Diabetes Retinopathy (DR) is a retinal disease caused by the long standing diabetes mellitus (DM) (Niemeijer, et al., 2009; Junior, et al., 2013; Rahim, et al., 2016;). DR is the leading cause of blindness in people between the ages of 20 and 60. The likelihood of developing DR is 78% if the patient is over 30 years of age and has had diabetes for more than 15 years (Junior, et al., 2013; Marin et al., 2015). As a result of DR, the surface of the retina is severely damaged. Cotton wools, microaneurysms, exudates and haemorrhages are the primary lesions indicating the presence of DR. Microaneurysms (MAs) are lesions that appear at an early stage of the disease, and the number of MAs increases with the progression of the disease (Adal, et al., 2014; Rahim, et al., 2014). Haemorrhages are likely an injury that occurs after MAs. When the vascular tree of retina leaks blood, it forms haemorrhages (Jitpakdee, et al., 2012; Inbarathi & Karthikeyan, 2014). Thus, the diagnosis of haemorrhages and MAs is an essential part of the automatic diagnosis of retinal diseases at an early stage (Fleming, et al., 2006; Bae, et al., 2011; Rahim et al., 2016). At a later stage, a yellowish-white plasma begins to flow from the blood vessels, which is called hard exudates (Walter et al., 2002). Along with the exudates, a cotton wool appeared - a silver stain caused by the leakage of fat from the vessels. Haemorrhages, MAs, and exudates are features of non-proliferative diabetic retinopathy (NDPR) which is an early stage of DR. An advanced stage of DR, referred to as proliferative diabetic retinopathy (PDR) (Shah & Han, 2004; Danis & Davis, 2008), can have the main blood vessels of the retina entirely blocked. To supply the oxygen, new blood vessels develop, called abnormal blood vessels (DRSRG, 1981; Welikala, et al., 2014). The patient's vision has a significant impact in PDR. The main problem with DR is its asymptomatic nature as it does not affect vision until it reaches a higher level. DR can affect one or both eyes at the same time.

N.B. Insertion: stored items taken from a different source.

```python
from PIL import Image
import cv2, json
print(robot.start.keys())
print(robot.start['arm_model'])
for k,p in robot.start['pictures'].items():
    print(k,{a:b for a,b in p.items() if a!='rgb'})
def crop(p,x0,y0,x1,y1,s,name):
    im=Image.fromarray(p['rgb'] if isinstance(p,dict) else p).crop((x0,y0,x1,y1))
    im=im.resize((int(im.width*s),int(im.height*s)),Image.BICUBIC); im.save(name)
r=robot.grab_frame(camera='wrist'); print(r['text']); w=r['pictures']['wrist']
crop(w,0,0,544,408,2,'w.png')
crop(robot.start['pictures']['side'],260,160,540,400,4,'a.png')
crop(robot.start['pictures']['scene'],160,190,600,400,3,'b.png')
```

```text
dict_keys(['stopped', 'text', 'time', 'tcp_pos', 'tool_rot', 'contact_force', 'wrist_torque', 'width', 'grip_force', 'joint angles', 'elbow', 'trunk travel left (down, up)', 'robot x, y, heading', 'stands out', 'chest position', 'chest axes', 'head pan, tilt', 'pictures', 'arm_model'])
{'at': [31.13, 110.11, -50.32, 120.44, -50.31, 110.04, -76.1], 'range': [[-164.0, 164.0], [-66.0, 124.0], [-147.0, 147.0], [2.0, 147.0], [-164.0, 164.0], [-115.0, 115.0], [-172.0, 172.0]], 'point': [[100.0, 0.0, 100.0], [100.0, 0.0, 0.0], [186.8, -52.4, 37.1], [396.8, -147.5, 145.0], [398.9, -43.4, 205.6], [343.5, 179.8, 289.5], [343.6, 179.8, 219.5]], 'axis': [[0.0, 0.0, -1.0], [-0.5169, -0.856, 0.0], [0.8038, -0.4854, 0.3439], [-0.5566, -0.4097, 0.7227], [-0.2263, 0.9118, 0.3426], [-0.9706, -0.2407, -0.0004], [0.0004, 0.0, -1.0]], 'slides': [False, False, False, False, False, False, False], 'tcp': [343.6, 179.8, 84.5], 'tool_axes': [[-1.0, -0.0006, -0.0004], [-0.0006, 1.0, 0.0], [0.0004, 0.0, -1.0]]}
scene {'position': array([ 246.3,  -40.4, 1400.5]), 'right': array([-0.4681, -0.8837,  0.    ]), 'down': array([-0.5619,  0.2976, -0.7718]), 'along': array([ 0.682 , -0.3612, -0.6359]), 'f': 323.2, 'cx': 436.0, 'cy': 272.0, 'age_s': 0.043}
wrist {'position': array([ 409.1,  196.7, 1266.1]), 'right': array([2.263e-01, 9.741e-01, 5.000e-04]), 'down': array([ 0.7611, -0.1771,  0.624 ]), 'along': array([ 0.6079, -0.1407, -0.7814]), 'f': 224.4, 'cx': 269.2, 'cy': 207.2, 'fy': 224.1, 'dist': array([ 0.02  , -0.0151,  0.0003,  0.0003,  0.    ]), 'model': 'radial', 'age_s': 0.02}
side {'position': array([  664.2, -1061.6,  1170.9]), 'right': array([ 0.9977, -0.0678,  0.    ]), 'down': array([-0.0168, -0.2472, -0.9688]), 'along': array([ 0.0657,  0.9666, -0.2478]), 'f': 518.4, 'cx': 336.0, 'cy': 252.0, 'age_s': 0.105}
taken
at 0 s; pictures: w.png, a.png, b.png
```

Fundus color images of the retina include various structures such as blood vessels, optic disc, fovea and red lesions such as haemorrhages and MAs. Haemorrhages and MAs comes under dark lesions, while cotton wools and exudates are deliberated as bright lesions. To diagnose fundus imaging lesions, the retinal morphological structure must be removed. Mathematical morphology is utilized to find the location of fovea, vascular trees, and optic disc segmentation (Dougherty & Lotufo, 2003).